Öffentliche Schwimmbäder. Eintritt zahlen, schwimmen, duschen. Vor allem in kleineren Städten eine einfache Lösung.

Strände und Seen. Viele haben Außenduschen. Kaltes Wasser, aber nach einem heißen Wüstentag ist das selten ein Nachteil.

Und als letzte Option: ein Motel. Ein oder zwei Nächte im Motel mitten in einer längeren Tour sind keine Niederlage, sondern Reiseplanung. Wäsche waschen, richtig duschen, im Bett schlafen, weiterfahren.

Wie Sie solche Orte selbst finden

Die Liste oben deckt die Orte ab, die wir kennen. Die Methode dahinter funktioniert überall:

iOverlander ist die App dafür. Sie können gezielt nach Duschen filtern, inklusive münzbetriebener. Die Einträge stammen von Reisenden, sind mit Datum versehen und werden kommentiert – Sie sehen also, ob ein Ort zuletzt noch funktioniert hat.

Das ist derselbe Ansatz wie bei unserem Boondocking-Artikel: Ich veröffentliche bewusst keine Liste von „Geheimtipps", sondern das Werkzeug. Veröffentlichte Geheimplätze sind nach einer Saison keine mehr.

Das Tempo ist der eigentliche Trick

Der Punkt, an dem Hygiene unterwegs wirklich kippt, ist nicht die fehlende Dusche – es ist die Hektik.

Beim Camping und bei Wohnmobilreisen gilt die 3-3-3-Regel als bewährte Faustregel: höchstens rund 300 Meilen am Tag fahren, bis etwa 15 Uhr am Platz sein, mindestens drei Nächte am selben Ort bleiben.

Wer um 15 Uhr ankommt, hat Zeit für Dusche, Wäsche und Abendessen, bevor es dunkel wird. Wer bis 21 Uhr fährt, hat keine dieser Möglichkeiten – und plötzlich ist die fehlende Bordtoilette ein Problem, das vorher keines war.
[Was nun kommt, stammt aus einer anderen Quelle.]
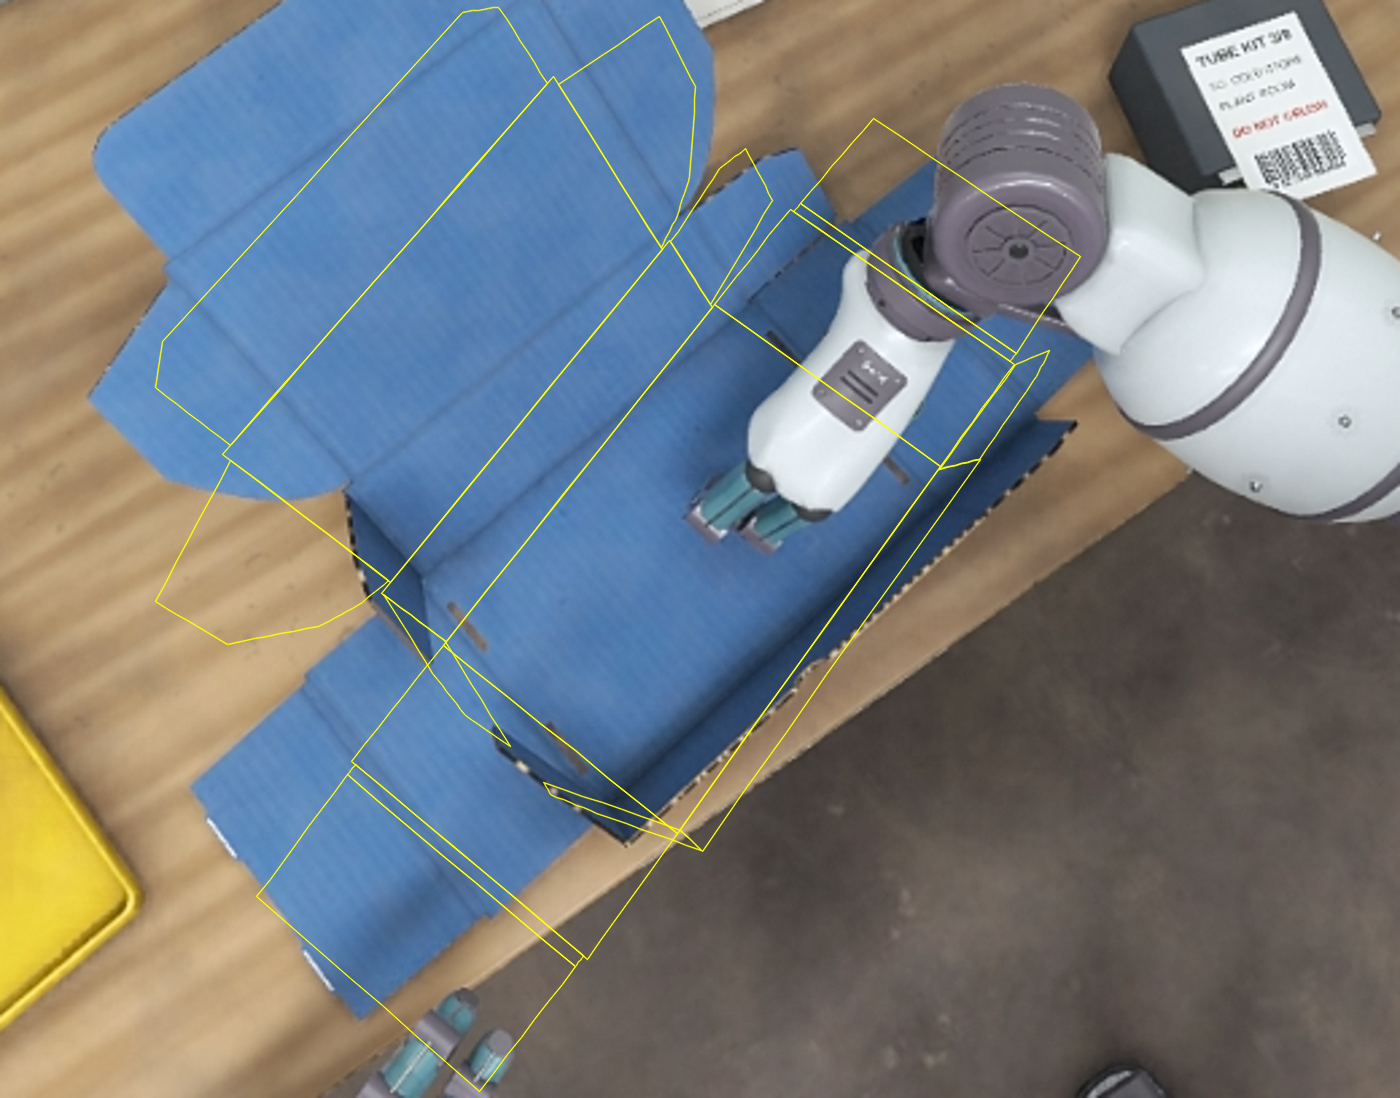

Es ist übrigens dieselbe Regel, die auch die Ladefrage entschärft. Wer entspannt fährt, lädt nebenbei. Wer hetzt, wartet.

Toilette: die kurze, unromantische Antwort

Tagsüber: Nationalparks, Besucherzentren, Tankstellen, Restaurants und Rastplätze sind dicht genug gestreut, dass das im Alltag keine Frage ist.
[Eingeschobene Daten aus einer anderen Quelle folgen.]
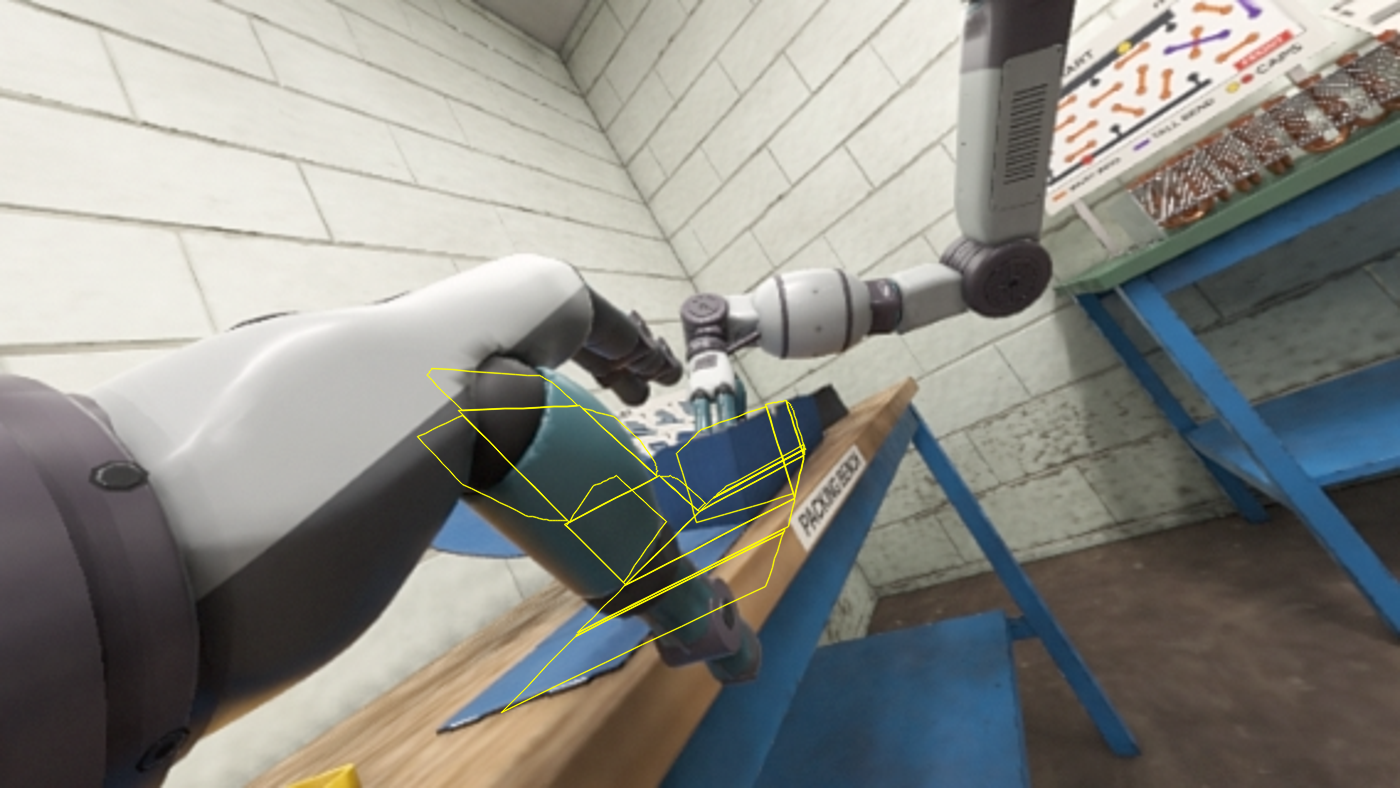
Nachts beim Freistehen ist Planung gefragt – und hier gilt ohne Ausnahme der Camper's Code of Ethics: Sie hinterlassen einen Platz so, wie Sie ihn vorgefunden haben, oder besser. Das ist nicht nur Anstand, sondern der Grund, warum diese Plätze überhaupt noch offen sind. Gesperrt werden sie fast immer wegen der Leute, die sich nicht daran halten.

Wer nachts nicht gern das Zelt verlässt, plant den letzten Toilettengang bewusst vor dem Schlafengehen ein. Das klingt banal, ist aber der Unterschied zwischen einer guten und einer unruhigen Nacht.

Was das ehrlich bedeutet

Diese Reiseform ist nichts für jeden. Wer Zimmerservice möchte oder mit Insekten und Tieren fremdelt, wird mit einem Dachzelt nicht glücklich – Natur kommt hier mit dazu, das ist kein Nebeneffekt, sondern der Punkt.
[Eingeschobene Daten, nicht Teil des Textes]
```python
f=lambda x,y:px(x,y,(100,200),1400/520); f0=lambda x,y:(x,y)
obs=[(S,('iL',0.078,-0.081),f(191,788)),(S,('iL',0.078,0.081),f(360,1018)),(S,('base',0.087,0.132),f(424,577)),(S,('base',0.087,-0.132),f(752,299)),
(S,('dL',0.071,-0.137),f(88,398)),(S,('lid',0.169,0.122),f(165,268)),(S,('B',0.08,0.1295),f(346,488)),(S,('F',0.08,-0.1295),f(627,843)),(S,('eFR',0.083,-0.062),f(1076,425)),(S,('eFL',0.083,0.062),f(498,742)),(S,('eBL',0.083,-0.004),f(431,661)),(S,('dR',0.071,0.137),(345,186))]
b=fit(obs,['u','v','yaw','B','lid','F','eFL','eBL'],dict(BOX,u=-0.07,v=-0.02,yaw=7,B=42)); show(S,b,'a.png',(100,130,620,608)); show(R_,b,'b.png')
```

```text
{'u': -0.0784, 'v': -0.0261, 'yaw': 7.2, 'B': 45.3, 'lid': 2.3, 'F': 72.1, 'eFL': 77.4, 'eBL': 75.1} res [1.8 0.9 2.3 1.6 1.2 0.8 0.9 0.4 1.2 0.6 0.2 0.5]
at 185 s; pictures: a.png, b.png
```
Wer damit umgehen kann, bekommt dafür etwas, das ein Wohnmobil nicht bieten kann: kein Abwassertank, kein Entsorgen, kein Rangieren eines Zwölf-Meter-Fahrzeugs auf einen Stellplatz. Und die Gewissheit, dass sich das Hygienethema mit ein paar Dollar Kleingeld und einer App lösen lässt.

Weniger ist beim Camping tatsächlich mehr. Mehr Zeit für die Natur, weniger Zeit für die Ausrüstung.